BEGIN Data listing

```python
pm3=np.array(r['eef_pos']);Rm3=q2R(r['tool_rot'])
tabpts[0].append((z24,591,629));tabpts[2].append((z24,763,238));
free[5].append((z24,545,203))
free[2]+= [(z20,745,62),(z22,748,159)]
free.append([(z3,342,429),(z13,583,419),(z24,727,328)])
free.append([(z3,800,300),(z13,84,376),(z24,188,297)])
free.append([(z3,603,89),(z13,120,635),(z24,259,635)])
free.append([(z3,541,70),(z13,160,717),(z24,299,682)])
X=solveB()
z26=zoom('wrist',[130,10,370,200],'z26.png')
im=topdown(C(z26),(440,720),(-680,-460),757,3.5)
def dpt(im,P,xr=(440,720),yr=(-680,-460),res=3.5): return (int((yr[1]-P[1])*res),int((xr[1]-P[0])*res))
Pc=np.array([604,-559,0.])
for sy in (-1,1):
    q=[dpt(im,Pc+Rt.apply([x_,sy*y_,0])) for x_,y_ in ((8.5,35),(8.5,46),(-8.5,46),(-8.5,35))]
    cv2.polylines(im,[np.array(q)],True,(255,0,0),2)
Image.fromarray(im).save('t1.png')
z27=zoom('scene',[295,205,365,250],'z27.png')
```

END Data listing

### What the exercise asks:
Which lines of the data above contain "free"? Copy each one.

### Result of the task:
free[5].append((z24,545,203))
free[2]+= [(z20,745,62),(z22,748,159)]
free.append([(z3,342,429),(z13,583,419),(z24,727,328)])
free.append([(z3,800,300),(z13,84,376),(z24,188,297)])
free.append([(z3,603,89),(z13,120,635),(z24,259,635)])
free.append([(z3,541,70),(z13,160,717),(z24,299,682)])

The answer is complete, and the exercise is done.